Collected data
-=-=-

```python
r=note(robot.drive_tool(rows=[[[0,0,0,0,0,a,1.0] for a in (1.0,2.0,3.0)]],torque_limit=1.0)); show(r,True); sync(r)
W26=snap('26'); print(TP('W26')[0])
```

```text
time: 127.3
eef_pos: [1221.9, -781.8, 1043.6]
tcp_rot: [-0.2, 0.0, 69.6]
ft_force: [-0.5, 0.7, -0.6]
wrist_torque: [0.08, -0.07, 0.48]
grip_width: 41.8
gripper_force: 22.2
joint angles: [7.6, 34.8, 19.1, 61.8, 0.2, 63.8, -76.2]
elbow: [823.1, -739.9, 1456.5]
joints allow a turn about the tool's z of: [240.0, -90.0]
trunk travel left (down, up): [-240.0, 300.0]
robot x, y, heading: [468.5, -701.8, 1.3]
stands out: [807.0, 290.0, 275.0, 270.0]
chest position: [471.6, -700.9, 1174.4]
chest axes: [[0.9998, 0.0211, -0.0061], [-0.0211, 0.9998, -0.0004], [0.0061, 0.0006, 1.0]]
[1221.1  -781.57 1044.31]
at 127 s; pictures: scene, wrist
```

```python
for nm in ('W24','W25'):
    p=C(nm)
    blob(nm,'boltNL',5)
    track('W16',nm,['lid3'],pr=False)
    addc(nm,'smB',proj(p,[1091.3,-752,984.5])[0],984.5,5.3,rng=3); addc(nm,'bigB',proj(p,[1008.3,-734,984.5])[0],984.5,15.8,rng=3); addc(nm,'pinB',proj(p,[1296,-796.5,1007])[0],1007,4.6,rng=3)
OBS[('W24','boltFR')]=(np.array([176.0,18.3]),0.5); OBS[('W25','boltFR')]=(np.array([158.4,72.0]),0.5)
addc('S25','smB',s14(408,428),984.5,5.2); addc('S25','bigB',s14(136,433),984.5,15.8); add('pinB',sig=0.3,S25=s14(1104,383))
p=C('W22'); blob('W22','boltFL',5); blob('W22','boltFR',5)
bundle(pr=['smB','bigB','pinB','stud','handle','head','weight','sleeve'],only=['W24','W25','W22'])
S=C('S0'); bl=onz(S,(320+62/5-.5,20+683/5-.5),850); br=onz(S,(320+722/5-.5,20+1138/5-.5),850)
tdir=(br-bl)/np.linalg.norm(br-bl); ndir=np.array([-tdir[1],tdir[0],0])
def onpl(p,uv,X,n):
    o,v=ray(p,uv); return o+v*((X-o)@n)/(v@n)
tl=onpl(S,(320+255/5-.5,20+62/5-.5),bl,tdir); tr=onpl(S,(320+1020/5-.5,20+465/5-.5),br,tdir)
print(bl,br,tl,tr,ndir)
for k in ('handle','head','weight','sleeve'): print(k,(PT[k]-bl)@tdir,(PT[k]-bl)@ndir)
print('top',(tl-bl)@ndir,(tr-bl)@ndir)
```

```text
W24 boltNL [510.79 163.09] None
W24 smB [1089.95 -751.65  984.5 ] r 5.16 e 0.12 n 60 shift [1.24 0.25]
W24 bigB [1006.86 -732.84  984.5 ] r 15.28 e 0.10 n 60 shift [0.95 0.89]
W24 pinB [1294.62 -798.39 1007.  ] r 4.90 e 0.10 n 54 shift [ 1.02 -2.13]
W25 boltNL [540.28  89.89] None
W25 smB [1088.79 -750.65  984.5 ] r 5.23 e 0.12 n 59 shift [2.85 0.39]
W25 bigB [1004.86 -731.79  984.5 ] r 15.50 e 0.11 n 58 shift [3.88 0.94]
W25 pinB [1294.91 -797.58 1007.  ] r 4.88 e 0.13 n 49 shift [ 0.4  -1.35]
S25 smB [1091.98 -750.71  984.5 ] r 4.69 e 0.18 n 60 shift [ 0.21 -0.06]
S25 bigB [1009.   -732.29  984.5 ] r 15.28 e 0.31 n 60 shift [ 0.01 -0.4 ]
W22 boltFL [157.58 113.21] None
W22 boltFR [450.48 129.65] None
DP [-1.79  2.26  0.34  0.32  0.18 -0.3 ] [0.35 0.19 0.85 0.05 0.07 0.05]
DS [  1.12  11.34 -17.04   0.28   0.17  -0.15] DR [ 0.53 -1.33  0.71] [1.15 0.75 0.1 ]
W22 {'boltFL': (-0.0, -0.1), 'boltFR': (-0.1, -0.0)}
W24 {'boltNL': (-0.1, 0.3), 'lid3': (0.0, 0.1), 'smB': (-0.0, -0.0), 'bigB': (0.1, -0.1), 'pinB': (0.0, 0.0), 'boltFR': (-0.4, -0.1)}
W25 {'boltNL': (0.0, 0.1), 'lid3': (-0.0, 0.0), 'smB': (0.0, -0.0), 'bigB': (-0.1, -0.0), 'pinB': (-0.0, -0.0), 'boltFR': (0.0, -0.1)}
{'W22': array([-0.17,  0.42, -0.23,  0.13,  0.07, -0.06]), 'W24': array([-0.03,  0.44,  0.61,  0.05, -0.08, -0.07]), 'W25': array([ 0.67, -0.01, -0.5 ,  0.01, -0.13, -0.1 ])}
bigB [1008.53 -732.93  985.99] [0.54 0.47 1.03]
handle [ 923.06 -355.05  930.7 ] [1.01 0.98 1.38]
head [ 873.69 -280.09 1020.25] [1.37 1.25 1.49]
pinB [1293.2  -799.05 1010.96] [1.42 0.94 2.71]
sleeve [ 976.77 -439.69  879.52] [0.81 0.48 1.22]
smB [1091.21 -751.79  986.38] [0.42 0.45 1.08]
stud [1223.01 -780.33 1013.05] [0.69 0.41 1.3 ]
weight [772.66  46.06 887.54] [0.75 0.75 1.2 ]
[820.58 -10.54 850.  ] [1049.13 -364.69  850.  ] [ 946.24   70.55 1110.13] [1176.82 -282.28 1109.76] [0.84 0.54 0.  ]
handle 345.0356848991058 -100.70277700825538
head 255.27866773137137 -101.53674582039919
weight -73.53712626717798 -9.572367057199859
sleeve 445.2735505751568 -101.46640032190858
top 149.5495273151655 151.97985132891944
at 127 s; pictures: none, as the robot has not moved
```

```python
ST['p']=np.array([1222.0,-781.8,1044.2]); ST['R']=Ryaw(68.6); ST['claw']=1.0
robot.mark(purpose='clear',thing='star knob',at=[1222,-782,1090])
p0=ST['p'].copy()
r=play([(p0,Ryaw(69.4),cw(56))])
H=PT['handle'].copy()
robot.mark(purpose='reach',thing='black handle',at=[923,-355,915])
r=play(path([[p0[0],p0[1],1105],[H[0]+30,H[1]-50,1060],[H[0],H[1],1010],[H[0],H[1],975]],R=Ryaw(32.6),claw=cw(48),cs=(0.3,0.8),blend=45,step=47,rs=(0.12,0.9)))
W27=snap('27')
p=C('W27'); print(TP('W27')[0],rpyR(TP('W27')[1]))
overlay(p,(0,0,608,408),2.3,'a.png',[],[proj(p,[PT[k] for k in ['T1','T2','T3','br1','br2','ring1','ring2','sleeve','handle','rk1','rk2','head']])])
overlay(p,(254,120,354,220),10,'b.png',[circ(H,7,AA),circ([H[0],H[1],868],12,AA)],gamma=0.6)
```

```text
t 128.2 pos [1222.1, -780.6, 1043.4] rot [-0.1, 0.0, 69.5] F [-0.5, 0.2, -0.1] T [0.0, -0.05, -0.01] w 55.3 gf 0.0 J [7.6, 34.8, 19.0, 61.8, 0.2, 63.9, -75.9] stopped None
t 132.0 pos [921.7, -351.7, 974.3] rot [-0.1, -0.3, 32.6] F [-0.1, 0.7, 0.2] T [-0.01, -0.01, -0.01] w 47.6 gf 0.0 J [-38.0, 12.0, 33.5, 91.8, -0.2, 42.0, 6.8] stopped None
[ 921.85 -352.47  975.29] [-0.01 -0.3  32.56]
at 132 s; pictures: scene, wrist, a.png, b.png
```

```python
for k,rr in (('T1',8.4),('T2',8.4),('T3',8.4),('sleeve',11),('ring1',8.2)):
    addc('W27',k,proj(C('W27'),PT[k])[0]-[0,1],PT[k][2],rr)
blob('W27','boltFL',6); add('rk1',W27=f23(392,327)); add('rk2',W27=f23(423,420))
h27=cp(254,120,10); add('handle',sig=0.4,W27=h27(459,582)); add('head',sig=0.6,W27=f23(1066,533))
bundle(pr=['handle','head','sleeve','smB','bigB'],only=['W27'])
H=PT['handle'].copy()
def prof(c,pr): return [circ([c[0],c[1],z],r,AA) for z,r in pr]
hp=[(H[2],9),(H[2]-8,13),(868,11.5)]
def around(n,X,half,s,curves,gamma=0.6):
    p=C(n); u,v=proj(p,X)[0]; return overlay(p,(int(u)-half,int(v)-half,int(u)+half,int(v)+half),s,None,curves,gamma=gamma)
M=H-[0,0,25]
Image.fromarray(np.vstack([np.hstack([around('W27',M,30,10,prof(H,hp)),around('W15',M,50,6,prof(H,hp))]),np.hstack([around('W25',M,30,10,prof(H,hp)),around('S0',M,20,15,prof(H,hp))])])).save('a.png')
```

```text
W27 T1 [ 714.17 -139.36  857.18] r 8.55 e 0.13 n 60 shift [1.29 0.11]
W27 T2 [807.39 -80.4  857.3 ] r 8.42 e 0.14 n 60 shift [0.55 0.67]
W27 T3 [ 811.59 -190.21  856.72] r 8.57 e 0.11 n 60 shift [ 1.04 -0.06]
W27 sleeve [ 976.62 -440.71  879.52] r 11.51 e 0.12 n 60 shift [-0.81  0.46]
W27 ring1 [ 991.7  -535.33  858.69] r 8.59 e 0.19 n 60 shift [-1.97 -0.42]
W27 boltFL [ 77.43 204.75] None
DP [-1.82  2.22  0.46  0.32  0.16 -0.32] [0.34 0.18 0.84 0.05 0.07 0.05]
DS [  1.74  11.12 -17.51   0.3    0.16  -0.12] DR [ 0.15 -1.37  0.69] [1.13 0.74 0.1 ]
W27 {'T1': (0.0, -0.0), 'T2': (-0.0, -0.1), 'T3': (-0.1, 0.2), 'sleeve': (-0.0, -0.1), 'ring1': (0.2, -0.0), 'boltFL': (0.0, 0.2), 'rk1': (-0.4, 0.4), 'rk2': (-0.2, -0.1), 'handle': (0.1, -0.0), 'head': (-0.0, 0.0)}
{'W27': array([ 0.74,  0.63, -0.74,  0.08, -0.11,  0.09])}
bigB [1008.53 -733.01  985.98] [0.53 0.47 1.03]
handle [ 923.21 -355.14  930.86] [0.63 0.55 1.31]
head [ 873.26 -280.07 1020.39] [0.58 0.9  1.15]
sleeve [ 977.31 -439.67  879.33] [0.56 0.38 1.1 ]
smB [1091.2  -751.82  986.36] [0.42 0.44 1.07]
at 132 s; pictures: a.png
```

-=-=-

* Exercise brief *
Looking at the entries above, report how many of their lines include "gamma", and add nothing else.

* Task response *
3